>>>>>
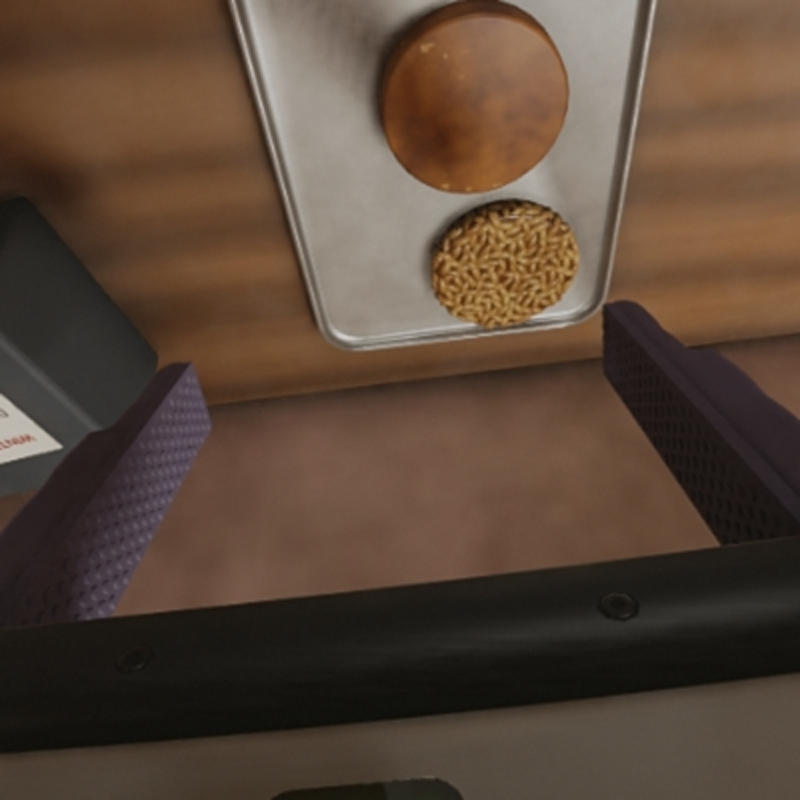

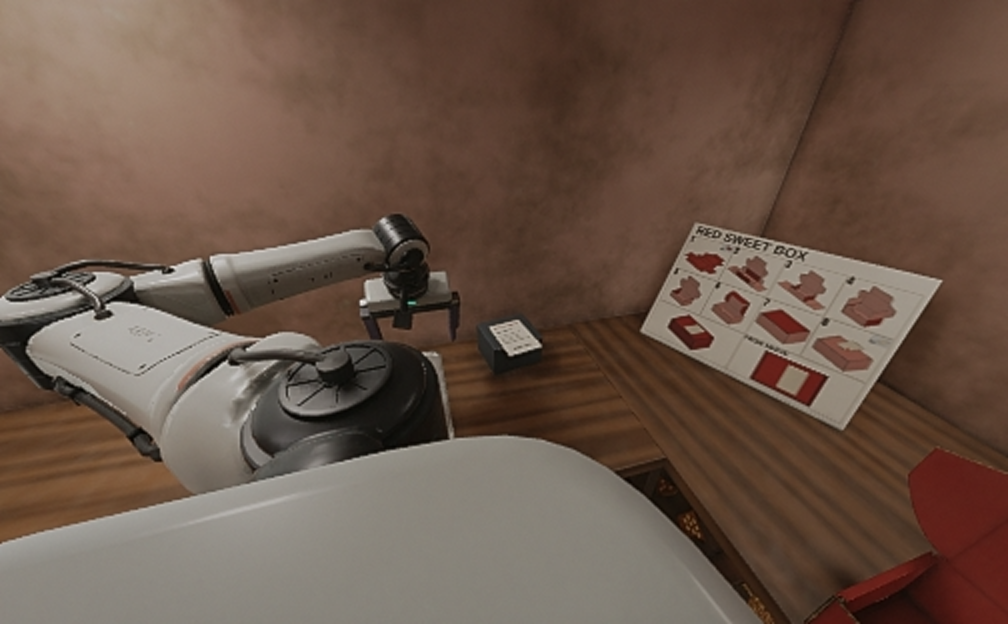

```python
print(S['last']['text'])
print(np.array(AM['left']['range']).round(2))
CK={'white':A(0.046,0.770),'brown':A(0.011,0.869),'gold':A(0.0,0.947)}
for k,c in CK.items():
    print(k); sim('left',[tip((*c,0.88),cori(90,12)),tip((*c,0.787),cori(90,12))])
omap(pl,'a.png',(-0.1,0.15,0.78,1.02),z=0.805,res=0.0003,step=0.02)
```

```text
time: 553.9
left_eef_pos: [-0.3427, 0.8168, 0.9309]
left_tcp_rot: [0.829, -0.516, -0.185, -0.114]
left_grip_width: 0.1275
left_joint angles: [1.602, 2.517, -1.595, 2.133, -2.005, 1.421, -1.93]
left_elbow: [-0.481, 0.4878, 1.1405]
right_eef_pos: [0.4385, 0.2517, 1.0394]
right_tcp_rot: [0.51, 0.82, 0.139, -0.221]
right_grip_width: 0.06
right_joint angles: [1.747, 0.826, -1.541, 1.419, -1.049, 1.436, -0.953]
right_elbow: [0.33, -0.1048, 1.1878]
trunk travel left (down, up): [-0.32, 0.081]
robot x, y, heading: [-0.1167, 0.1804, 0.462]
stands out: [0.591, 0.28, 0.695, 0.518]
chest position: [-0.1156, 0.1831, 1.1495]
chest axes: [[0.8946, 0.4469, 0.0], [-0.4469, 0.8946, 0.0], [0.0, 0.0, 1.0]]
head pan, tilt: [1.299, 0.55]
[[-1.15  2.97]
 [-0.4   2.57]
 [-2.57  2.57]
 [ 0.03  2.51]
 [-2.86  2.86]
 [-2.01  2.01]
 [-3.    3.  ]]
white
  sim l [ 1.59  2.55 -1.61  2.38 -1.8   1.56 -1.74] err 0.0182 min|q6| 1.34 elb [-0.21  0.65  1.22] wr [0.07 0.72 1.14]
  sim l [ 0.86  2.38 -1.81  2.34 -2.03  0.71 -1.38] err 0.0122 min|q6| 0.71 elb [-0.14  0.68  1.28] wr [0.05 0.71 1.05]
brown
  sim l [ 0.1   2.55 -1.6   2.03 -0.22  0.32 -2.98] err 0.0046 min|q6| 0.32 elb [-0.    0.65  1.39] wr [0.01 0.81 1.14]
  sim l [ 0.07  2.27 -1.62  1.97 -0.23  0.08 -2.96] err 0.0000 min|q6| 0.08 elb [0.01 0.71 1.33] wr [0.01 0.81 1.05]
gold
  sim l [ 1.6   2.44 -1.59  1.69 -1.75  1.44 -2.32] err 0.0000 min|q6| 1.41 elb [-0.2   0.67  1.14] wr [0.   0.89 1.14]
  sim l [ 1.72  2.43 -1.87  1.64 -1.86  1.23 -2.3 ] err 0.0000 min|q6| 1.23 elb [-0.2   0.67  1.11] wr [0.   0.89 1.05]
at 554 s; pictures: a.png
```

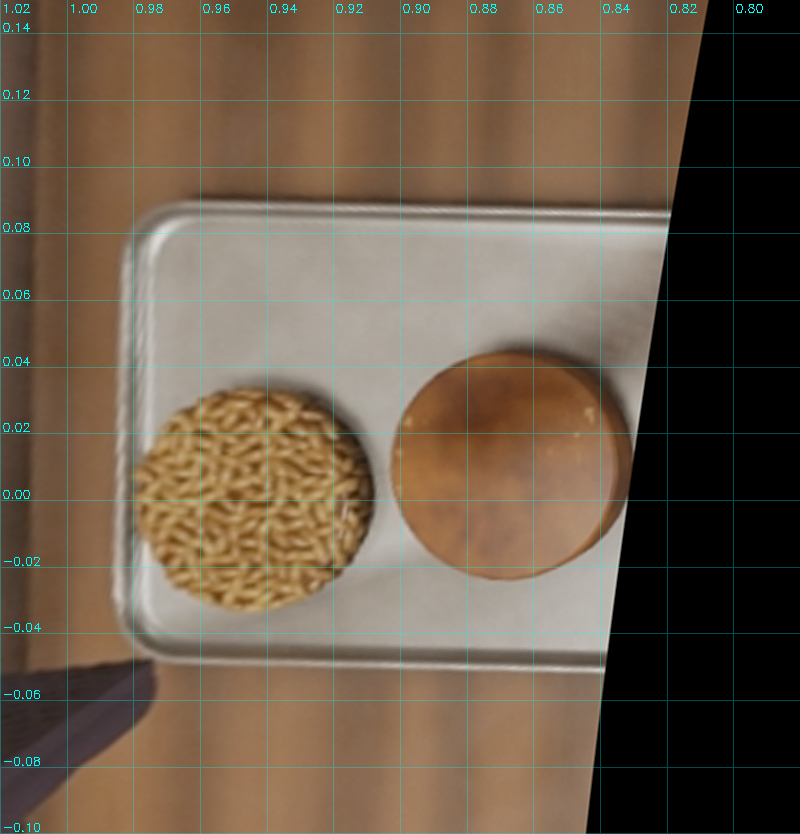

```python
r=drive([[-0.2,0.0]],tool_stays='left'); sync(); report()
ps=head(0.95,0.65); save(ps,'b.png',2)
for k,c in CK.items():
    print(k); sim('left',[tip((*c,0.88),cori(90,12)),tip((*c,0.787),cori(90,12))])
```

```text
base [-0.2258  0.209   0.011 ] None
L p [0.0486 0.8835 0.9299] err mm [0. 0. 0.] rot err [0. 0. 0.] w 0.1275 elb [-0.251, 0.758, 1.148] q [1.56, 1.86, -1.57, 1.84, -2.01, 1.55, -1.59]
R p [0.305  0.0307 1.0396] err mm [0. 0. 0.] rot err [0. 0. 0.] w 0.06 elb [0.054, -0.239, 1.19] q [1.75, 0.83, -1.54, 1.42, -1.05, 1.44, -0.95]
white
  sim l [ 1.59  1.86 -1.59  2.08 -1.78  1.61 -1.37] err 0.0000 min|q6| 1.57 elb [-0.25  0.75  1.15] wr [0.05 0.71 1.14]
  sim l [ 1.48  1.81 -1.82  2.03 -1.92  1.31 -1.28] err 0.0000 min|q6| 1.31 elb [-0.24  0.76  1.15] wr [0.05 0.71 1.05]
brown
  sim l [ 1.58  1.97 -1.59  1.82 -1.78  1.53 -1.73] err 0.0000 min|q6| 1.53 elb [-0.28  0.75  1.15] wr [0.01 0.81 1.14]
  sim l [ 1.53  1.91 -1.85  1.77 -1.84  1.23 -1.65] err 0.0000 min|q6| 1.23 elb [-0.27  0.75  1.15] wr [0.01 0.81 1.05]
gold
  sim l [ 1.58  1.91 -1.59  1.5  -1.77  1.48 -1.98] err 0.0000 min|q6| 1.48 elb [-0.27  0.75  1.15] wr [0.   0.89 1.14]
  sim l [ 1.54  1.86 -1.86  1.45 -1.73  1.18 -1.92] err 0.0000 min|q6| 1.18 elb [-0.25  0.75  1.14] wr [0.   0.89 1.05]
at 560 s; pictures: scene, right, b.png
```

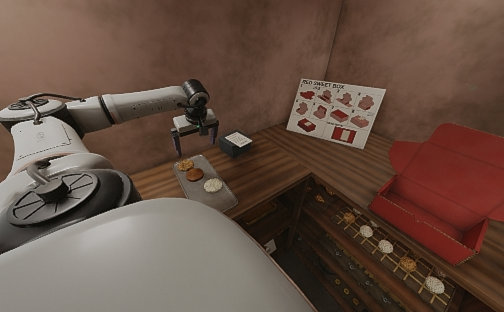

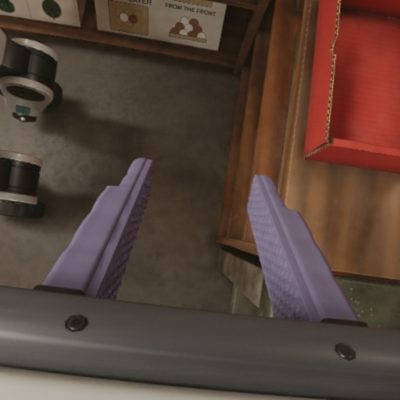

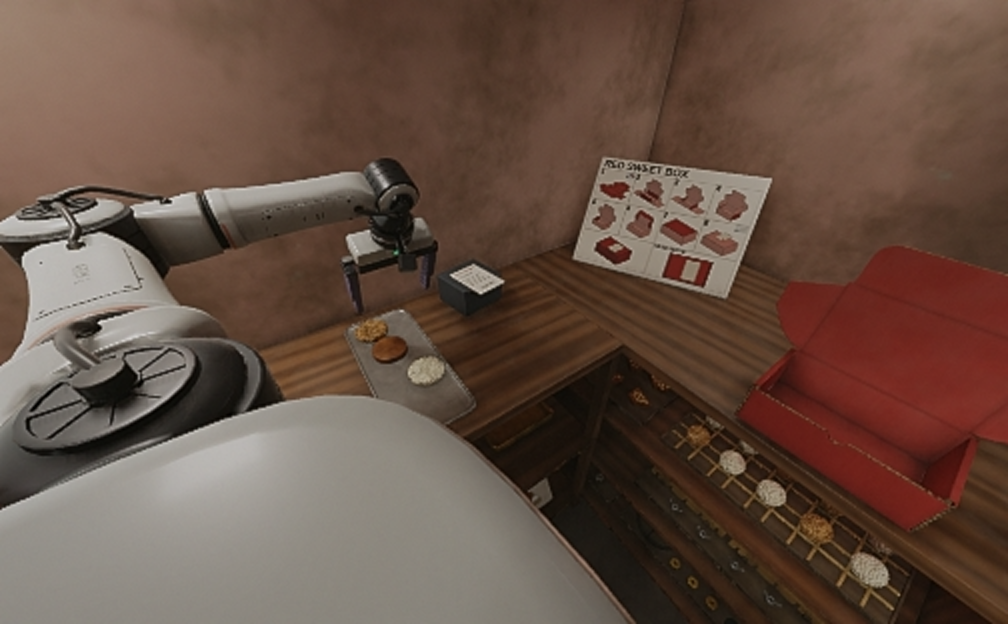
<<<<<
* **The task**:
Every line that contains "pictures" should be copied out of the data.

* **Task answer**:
at 554 s; pictures: a.png
at 560 s; pictures: scene, right, b.png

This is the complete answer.